I.
Violence becomes a legacy
Passed through the generations.
A birthright in millions of families
Regardless of status or origin nations.
A daughter told by a father
That she will amount to nothing,
From this man who was smacked by a mother
Who was told to believe the same thing.
Lessons of ire, lessons of power.
Lessons in how to be violent
Imparted hands-on. We learn how to cower
And the safety of being silent.
In response to a house full of danger,
We learn to internalize anger.
II.
Brace yourself at the front door.
Listen and look as you enter.
Always look over your shoulder.
Check yourself in the mirror
And practice a neutral expression.
Deny you’re a passive aggressor.
Try to not have an opinion
That will put you into hot water.
Become your own harshest critic.
Try to do everything perfectly.
Pretend you are not neurotic
When your brain sounds like a committee.
Learn to fear any failure.
Learn to be your own jailer.
© Sandra Lyon Kramer
Excerpt from the book The Only Words my Soul Knows
$13.95 Plus Shipping ~ Available at CTU Publishing Group and Amazon.com
About the Author
Sandra Lyon Kramer is a poet, artist, and political blogger. Her first published work was an essay that appeared in the “My Turn” column of the Los Angeles Daily News in June of 1992. The following year she won The National Author’s Registry President’s Award for Literary Excellence for “Starless” and was recognized by the International Society of Poets as a Poet of Merit.

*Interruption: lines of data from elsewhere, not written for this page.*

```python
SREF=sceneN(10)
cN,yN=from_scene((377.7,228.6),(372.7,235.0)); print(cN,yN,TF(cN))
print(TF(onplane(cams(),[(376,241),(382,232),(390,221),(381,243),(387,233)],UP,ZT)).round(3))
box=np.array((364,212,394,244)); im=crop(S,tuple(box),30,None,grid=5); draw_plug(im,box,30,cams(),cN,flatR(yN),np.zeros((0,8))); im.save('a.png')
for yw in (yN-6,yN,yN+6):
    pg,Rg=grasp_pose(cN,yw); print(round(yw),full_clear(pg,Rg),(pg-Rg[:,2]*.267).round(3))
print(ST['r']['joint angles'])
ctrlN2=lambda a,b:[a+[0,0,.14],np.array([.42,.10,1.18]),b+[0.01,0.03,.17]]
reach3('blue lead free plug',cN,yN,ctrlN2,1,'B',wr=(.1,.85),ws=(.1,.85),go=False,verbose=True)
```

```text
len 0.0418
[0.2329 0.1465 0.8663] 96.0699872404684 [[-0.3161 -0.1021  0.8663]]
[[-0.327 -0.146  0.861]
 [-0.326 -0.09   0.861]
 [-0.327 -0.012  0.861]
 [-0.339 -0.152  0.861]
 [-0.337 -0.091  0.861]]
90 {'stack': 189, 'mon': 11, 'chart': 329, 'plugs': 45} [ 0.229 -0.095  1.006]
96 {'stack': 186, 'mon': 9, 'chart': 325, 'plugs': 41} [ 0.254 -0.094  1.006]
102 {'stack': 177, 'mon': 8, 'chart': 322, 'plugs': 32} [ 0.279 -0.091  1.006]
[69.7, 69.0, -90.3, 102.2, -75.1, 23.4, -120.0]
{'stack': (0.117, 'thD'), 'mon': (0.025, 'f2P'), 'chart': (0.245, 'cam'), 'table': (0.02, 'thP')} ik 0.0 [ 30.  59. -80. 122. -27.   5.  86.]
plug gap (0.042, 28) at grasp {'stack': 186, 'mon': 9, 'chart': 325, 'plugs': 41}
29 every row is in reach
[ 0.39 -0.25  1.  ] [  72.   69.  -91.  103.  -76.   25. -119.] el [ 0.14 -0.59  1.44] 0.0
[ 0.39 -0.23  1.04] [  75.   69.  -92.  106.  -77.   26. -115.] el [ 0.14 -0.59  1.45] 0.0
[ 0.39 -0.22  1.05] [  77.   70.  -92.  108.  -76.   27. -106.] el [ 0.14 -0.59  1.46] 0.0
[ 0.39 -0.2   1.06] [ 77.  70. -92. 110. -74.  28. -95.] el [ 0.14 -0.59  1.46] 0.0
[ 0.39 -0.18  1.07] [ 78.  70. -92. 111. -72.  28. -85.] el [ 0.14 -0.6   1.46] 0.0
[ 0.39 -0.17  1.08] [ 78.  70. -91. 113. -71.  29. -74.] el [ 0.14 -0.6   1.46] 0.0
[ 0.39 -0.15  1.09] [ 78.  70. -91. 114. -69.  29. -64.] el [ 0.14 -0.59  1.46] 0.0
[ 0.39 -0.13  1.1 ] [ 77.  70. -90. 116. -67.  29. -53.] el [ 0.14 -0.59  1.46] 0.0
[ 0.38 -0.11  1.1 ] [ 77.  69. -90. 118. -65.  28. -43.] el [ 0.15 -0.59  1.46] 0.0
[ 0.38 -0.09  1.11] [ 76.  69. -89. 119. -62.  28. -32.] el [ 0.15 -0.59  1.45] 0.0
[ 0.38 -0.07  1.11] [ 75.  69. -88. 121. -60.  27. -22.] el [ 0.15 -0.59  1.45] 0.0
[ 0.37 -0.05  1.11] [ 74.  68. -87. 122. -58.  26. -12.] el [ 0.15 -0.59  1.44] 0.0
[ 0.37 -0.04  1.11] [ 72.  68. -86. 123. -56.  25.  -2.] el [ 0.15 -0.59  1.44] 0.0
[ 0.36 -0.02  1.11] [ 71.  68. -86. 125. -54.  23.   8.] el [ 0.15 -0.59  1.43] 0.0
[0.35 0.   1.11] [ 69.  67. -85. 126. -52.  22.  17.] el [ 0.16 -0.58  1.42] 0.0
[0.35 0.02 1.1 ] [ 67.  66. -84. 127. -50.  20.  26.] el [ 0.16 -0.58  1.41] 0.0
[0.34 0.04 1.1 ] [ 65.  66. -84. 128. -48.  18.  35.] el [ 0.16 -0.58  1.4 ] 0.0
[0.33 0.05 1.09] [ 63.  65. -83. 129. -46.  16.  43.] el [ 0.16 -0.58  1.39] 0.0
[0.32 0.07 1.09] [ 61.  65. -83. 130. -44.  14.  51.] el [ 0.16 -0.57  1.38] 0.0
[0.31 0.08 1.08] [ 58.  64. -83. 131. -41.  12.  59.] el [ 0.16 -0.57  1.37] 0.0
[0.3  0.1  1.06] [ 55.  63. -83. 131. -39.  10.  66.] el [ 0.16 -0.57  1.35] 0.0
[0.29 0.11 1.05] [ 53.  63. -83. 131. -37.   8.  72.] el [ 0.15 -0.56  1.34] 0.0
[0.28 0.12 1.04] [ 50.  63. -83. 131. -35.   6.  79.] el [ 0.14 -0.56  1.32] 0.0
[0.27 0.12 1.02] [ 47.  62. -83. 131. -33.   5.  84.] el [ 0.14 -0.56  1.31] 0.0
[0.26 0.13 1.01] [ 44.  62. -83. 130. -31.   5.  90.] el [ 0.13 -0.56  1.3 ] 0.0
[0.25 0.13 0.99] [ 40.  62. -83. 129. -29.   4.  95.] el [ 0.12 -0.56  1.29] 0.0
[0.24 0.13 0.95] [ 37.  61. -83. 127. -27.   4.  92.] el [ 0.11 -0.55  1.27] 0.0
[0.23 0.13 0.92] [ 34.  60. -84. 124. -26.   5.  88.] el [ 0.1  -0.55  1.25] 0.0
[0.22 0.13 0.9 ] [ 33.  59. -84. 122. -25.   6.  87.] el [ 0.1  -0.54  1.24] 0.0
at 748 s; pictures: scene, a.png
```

Sandra is the former owner of two free-press publications, The Anti-Press and the Reality Press, and was a contributor to the Daily News, the Daily Journal, and Antelope Valley Focus Magazine. She now operates Tiny House Productions in the Los Angeles area and is a frequent participant in open mic events at Tia Chucha’s Centro Cultural in Sylmar, California.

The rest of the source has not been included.